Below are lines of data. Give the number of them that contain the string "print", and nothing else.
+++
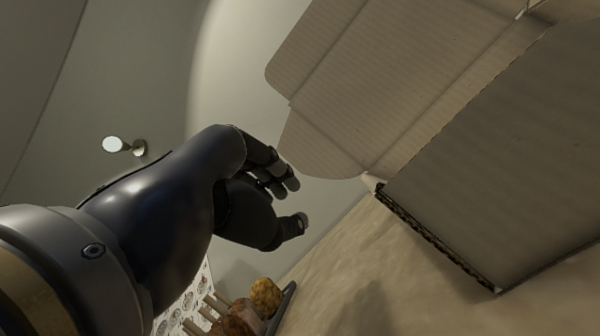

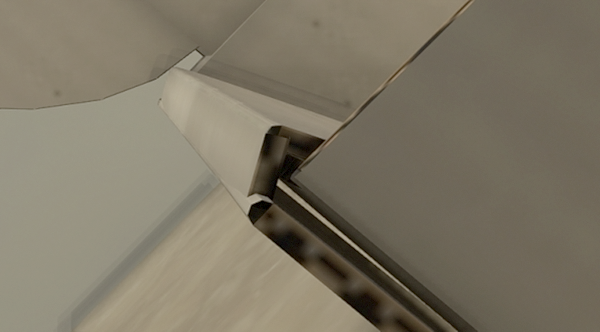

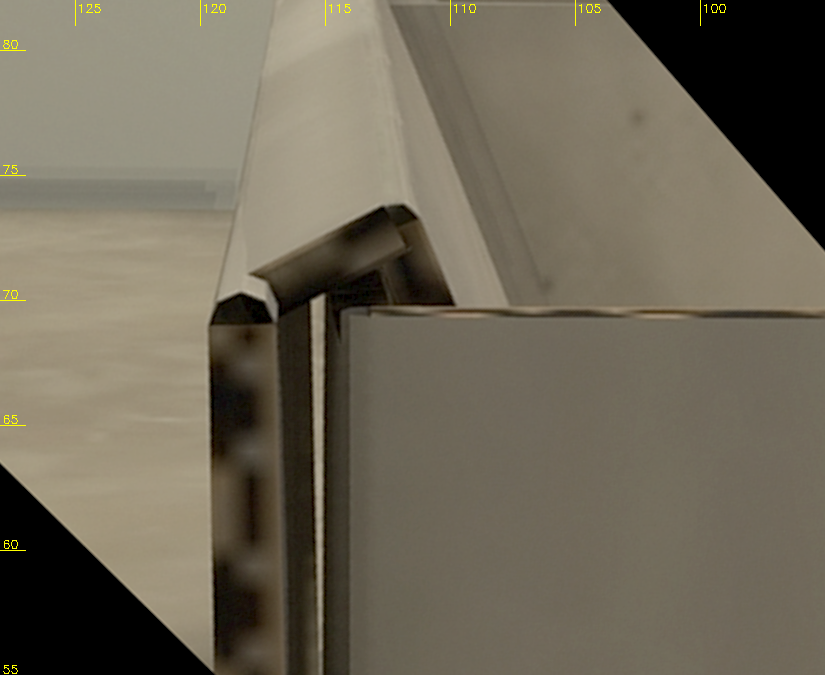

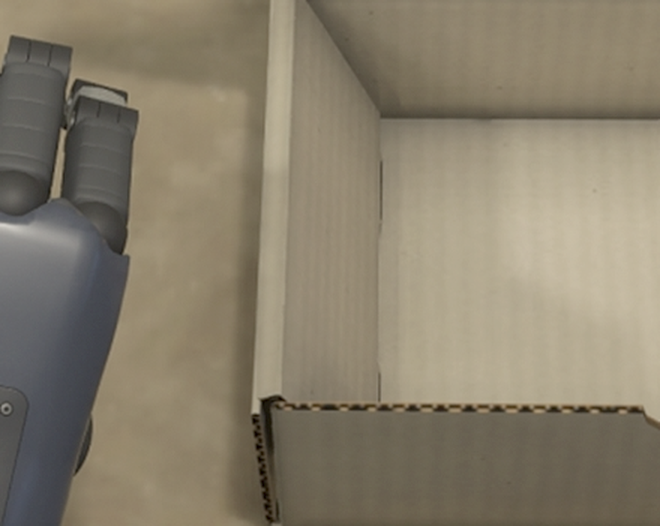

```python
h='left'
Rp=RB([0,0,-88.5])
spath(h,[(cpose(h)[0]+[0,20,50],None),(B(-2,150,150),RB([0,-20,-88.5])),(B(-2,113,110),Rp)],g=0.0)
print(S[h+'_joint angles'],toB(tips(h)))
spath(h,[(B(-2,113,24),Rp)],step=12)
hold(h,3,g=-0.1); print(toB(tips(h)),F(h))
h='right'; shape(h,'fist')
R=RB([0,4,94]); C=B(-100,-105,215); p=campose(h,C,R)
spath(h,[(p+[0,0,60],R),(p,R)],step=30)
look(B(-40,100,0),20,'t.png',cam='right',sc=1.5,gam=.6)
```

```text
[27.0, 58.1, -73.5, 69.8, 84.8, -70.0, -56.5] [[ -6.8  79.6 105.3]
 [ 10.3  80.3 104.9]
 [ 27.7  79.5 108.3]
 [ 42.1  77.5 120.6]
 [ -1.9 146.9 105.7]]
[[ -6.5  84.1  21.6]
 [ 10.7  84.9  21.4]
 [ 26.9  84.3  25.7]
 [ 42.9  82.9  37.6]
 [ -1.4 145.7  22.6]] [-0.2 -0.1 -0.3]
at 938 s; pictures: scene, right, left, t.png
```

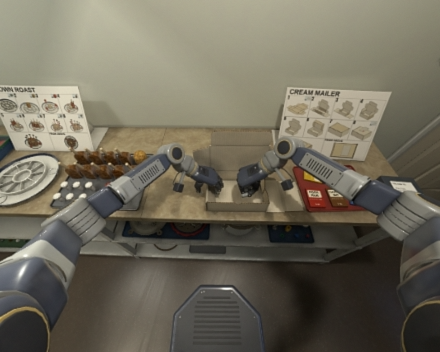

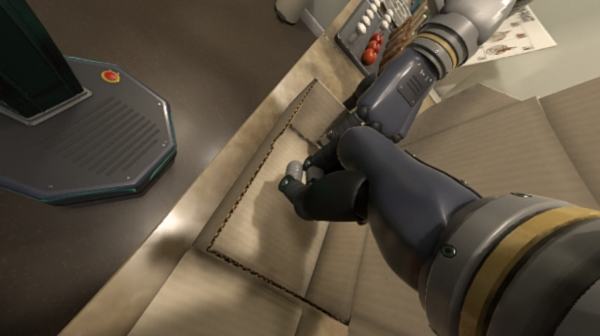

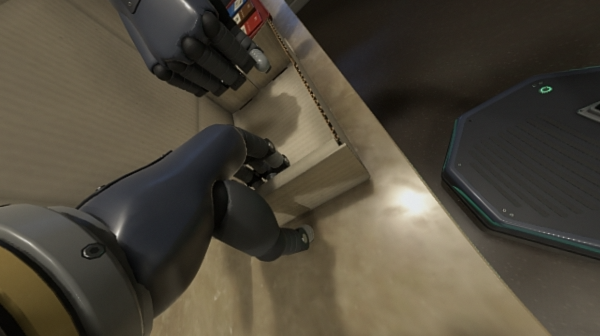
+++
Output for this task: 2